A en croire la communication officielle, cette mesure s'inscrirait dans la mise en uvre scrupuleuse de l'Accord de Washington du 27 juin 2025, pierre angulaire censée formaliser l'engagement du gouvernement congolais à neutraliser ce mouvement génocidaire dont la seule existence contredit toute prétention de souveraineté apaisée et de responsabilité régionale.
Or, la précision s'arrête là : aucun calendrier n'est avancé, aucun dispositif opérationnel détaillé, aucun mécanisme de vérification ne vient attester de la sincérité de cette initiative. L'annonce sonne davantage comme une posture, une gesticulation diplomatique destinée à rassurer l'opinion internationale que comme la manifestation d'une volonté politique ferme de démanteler un acteur auquel les FARDC demeurent, depuis des années, viscéralement arrimées.
La réaction du lieutenant-colonel Mutimura, porte-parole des FDLR-FOCA, achève d'ébranler la narrative officielle congolaise : en rejetant catégoriquement toute perspective de désarmement, en justifiant la lutte armée par la prétendue protection des réfugiés rwandais et en posant comme conditions un improbable dialogue inter-rwandais et un retour " en dignité ", il rappelle par sa seule existence l'inanité des dénégations répétées de Kinshasa quant au rôle continu des FDLR.
Qu'un mouvement qualifié d'inexistant ou de marginal par les autorités congolaises se révèle suffisamment structuré pour disposer d'un porte-parole, d'une stratégie politique et d'une capacité de résistance revendiquée en dit long.
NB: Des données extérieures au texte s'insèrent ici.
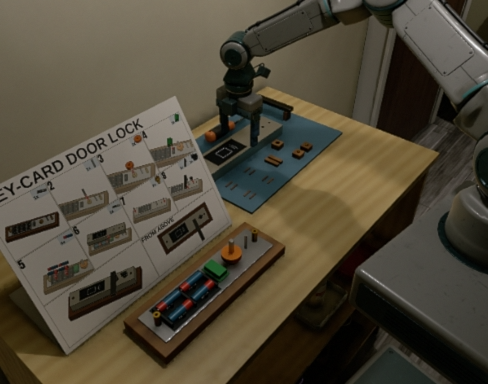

Dont acte.
La colonne vertébrale occultée : une alliance inavouable, mais indéfectible
La menace d'une opération militaire conjointe censée peser sur les FDLR n'effraie guère ceux-ci, tant ils connaissent l'ampleur des ambivalences qui traversent l'appareil sécuritaire congolais. En affirmant qu'ils " résisteront ", ils ne font que mettre en lumière une vérité que nul observateur sérieux ne conteste plus : les FARDC ne sont pas au bout de leur peine, car elles demeurent incapables de se défaire de ce qui constitue depuis longtemps leur colonne vertébrale opérationnelle, à savoir l'appui constant, organique et structurel des FDLR.
Cette dépendance, patiemment tissée au fil des années, excède la simple alliance de circonstance. Elle est devenue, pour une partie de l'armée congolaise, un ressort interne de puissance, une ressource stratégique, voire une béquille indispensable dans les opérations.
La rhétorique officielle, fluctuante au point d'en devenir météorique, ne parvient plus à masquer cette réalité : tantôt les FDLR seraient dissoutes, tantôt disséminées, tantôt marginales, tantôt inexistantes. Pourtant, elles réapparaissent avec l'éloquence implacable des faits, en armes, en discours et en posture stratégique.
Chercher à les neutraliser sans briser cette dépendance revient à tenter de se défaire d'une ombre sans toucher au corps qui la projette. Tant que Kinshasa refusera de reconnaître la nature intime de cette alliance, tant qu'elle persistera à manier le double langage comme levier politique, aucun accord, fût-il signé à Washington, ne pourra produire autre chose que des promesses ajournées et des engagements dérisoires.
Ainsi se dessine l'impasse congolaise : une guerre menée contre ses propres auxiliaires, un ennemi proclamé qui demeure l'un de ses atouts, et un discours diplomatique qui vacille sous le poids de ses propres contradictions.